🤖 AI Summary
This study investigates the presence of gender bias in swipe-based behavioral biometric authentication to ensure equitable performance across genders. Leveraging the BBMAS and ANTAL datasets, the authors employ XGBoost and DenseNet models and, for the first time in this domain, apply non-parametric statistical tests—including Kolmogorov-Smirnov, Mann-Whitney U, and Wasserstein permutation tests—to systematically evaluate gender disparities in authentication performance. Experimental results demonstrate that XGBoost achieves 92% and 94% accuracy on the two datasets, respectively, with no statistically significant differences in false acceptance rates (FAR) or false rejection rates (FRR) between male and female users across most configurations. These findings indicate that high authentication accuracy and low gender bias can be simultaneously attained.
📝 Abstract
Behavioral biometrics offer a promising approach for continuous authentication, but their fairness across demographic groups remains largely unexplored. This paper investigates gender bias in swipe-based authentication using the BBMAS (117 users) and ANTAL (71 users) datasets and evaluates XGBoost and DenseNet classifiers through False Acceptance Rate (FAR) and False Rejection Rate (FRR).

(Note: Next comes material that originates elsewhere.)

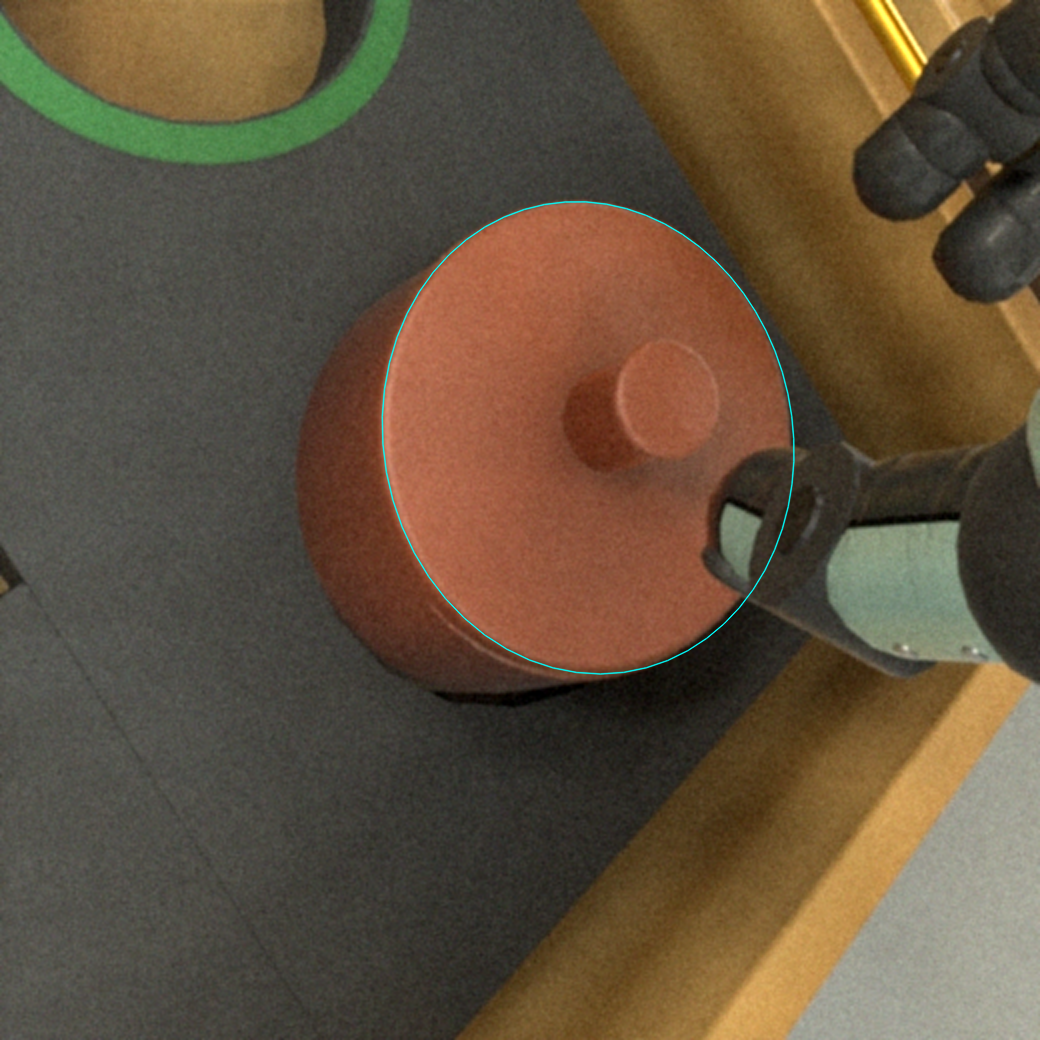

XGBoost achieved authentication accuracies of 92% and 94% on the BBMAS and ANTAL datasets, respectively, while statistical tests (Kolmogorov-Smirnov, Mann-Whitney, and Wasserstein permutation) found no significant gender differences in authentication error rates across almost all experimental settings. These findings suggest that swipe-based authentication can achieve high accuracy while maintaining comparable performance for male and female users, supporting its potential as a fair and reliable behavioral biometric modality.